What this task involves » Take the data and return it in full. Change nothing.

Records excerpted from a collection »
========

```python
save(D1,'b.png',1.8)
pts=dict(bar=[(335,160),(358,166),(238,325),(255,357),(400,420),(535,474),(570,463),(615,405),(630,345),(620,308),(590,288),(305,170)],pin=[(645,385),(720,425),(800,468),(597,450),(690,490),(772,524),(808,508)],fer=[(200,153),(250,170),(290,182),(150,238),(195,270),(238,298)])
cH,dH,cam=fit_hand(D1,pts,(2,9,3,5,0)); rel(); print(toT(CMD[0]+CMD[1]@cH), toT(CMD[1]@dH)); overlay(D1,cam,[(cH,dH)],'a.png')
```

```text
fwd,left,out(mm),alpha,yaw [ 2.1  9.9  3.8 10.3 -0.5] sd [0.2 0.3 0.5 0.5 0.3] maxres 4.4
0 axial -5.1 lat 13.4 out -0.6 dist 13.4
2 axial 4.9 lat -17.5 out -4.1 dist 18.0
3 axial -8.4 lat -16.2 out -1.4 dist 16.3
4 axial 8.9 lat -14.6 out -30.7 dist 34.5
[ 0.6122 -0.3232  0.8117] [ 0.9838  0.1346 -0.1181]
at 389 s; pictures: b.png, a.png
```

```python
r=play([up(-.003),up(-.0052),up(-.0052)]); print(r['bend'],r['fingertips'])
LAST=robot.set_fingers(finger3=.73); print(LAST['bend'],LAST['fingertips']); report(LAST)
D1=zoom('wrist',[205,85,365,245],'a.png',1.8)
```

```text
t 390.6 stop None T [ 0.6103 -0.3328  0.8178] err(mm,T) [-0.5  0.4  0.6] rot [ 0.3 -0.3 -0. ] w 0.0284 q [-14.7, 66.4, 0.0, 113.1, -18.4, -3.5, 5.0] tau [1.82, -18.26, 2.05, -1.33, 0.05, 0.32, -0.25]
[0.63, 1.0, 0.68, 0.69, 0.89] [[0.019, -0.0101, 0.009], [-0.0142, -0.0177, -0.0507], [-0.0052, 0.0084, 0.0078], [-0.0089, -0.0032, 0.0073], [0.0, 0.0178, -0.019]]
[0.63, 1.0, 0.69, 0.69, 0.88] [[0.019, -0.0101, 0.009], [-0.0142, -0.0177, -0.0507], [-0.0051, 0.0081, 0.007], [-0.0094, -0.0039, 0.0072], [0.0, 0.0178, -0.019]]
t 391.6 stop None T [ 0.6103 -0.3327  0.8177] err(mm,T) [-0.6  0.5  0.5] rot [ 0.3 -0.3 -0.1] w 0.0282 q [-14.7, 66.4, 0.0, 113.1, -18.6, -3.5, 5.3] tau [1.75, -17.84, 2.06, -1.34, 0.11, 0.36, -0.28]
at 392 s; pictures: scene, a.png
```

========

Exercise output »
```python
save(D1,'b.png',1.8)
pts=dict(bar=[(335,160),(358,166),(238,325),(255,357),(400,420),(535,474),(570,463),(615,405),(630,345),(620,308),(590,288),(305,170)],pin=[(645,385),(720,425),(800,468),(597,450),(690,490),(772,524),(808,508)],fer=[(200,153),(250,170),(290,182),(150,238),(195,270),(238,298)])
cH,dH,cam=fit_hand(D1,pts,(2,9,3,5,0)); rel(); print(toT(CMD[0]+CMD[1]@cH), toT(CMD[1]@dH)); overlay(D1,cam,[(cH,dH)],'a.png')
```

```text
fwd,left,out(mm),alpha,yaw [ 2.1  9.9  3.8 10.3 -0.5] sd [0.2 0.3 0.5 0.5 0.3] maxres 4.4
0 axial -5.1 lat 13.4 out -0.6 dist 13.4
2 axial 4.9 lat -17.5 out -4.1 dist 18.0
3 axial -8.4 lat -16.2 out -1.4 dist 16.3
4 axial 8.9 lat -14.6 out -30.7 dist 34.5
[ 0.6122 -0.3232  0.8117] [ 0.9838  0.1346 -0.1181]
at 389 s; pictures: b.png, a.png
```

```python
r=play([up(-.003),up(-.0052),up(-.0052)]); print(r['bend'],r['fingertips'])
LAST=robot.set_fingers(finger3=.73); print(LAST['bend'],LAST['fingertips']); report(LAST)
D1=zoom('wrist',[205,85,365,245],'a.png',1.8)
```

```text
t 390.6 stop None T [ 0.6103 -0.3328  0.8178] err(mm,T) [-0.5  0.4  0.6] rot [ 0.3 -0.3 -0. ] w 0.0284 q [-14.7, 66.4, 0.0, 113.1, -18.4, -3.5, 5.0] tau [1.82, -18.26, 2.05, -1.33, 0.05, 0.32, -0.25]
[0.63, 1.0, 0.68, 0.69, 0.89] [[0.019, -0.0101, 0.009], [-0.0142, -0.0177, -0.0507], [-0.0052, 0.0084, 0.0078], [-0.0089, -0.0032, 0.0073], [0.0, 0.0178, -0.019]]
[0.63, 1.0, 0.69, 0.69, 0.88] [[0.019, -0.0101, 0.009], [-0.0142, -0.0177, -0.0507], [-0.0051, 0.0081, 0.007], [-0.0094, -0.0039, 0.0072], [0.0, 0.0178, -0.019]]
t 391.6 stop None T [ 0.6103 -0.3327  0.8177] err(mm,T) [-0.6  0.5  0.5] rot [ 0.3 -0.3 -0.1] w 0.0282 q [-14.7, 66.4, 0.0, 113.1, -18.6, -3.5, 5.3] tau [1.75, -17.84, 2.06, -1.34, 0.11, 0.36, -0.28]
at 392 s; pictures: scene, a.png
```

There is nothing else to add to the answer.